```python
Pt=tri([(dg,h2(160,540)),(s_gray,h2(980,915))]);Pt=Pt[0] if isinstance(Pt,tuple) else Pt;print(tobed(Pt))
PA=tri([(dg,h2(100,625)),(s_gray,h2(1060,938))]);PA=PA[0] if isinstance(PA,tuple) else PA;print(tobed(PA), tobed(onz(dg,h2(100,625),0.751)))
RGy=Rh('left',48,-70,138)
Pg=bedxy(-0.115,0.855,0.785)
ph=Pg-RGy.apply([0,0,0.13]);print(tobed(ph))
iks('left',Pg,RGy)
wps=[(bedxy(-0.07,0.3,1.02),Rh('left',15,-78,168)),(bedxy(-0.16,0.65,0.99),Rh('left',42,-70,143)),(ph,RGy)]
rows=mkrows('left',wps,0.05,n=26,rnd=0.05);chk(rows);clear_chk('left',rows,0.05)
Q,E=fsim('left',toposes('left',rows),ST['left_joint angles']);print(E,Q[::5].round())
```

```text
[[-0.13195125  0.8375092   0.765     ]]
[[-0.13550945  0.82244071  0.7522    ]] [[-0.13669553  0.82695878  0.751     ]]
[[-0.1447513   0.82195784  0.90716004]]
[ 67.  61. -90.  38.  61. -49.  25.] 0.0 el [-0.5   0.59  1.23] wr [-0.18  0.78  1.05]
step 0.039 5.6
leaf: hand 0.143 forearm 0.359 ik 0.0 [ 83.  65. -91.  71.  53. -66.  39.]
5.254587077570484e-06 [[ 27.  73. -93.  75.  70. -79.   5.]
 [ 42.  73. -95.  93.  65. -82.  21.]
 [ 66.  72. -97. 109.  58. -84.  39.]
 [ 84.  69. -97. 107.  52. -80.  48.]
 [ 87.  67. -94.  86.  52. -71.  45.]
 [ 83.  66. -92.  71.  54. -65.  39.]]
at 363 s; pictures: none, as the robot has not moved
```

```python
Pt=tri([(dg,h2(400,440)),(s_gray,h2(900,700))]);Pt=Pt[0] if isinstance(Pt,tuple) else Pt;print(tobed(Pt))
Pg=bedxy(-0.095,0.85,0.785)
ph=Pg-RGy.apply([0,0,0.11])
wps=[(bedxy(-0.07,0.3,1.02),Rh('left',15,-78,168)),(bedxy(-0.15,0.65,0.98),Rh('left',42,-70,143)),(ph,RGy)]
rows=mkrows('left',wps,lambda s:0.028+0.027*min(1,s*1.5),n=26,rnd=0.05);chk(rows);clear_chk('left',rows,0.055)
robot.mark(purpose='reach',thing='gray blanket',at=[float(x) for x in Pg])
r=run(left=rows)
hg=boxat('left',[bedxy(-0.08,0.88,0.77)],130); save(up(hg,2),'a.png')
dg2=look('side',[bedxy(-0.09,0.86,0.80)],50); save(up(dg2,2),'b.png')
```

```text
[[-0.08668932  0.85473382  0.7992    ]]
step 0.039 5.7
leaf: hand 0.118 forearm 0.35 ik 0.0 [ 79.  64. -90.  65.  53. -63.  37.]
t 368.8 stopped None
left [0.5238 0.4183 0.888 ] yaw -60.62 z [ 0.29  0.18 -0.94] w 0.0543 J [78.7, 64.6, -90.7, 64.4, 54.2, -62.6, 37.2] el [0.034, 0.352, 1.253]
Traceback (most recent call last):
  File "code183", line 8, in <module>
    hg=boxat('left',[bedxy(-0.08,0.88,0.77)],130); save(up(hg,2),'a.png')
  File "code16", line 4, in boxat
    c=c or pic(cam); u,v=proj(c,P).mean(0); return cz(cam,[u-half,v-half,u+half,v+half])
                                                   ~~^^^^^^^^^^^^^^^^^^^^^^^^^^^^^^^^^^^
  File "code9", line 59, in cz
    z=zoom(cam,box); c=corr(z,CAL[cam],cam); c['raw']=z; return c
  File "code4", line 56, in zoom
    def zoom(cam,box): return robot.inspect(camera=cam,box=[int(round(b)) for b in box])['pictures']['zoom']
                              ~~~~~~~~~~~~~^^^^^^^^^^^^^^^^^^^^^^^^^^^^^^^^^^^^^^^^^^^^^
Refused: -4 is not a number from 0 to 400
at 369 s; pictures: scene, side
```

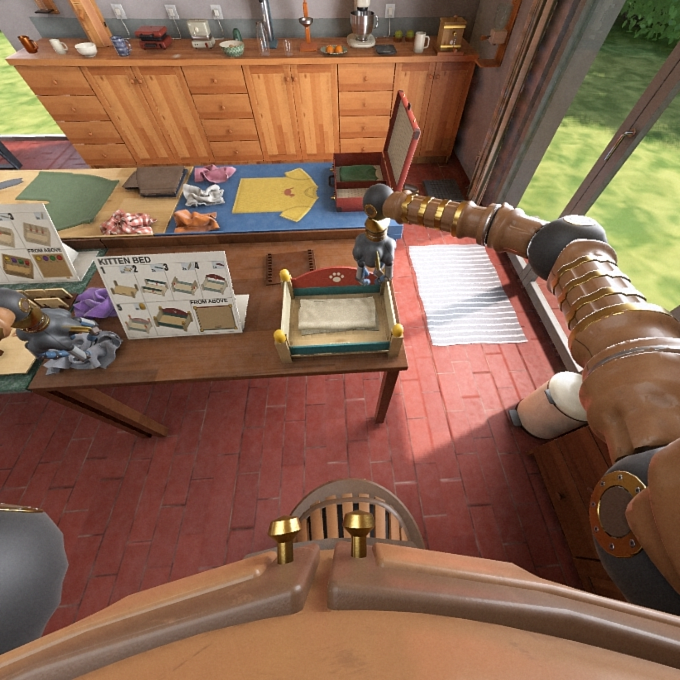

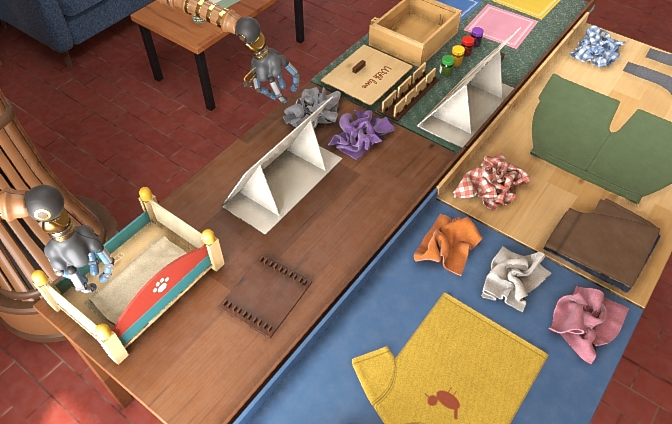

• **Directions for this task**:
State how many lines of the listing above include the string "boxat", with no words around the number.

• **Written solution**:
3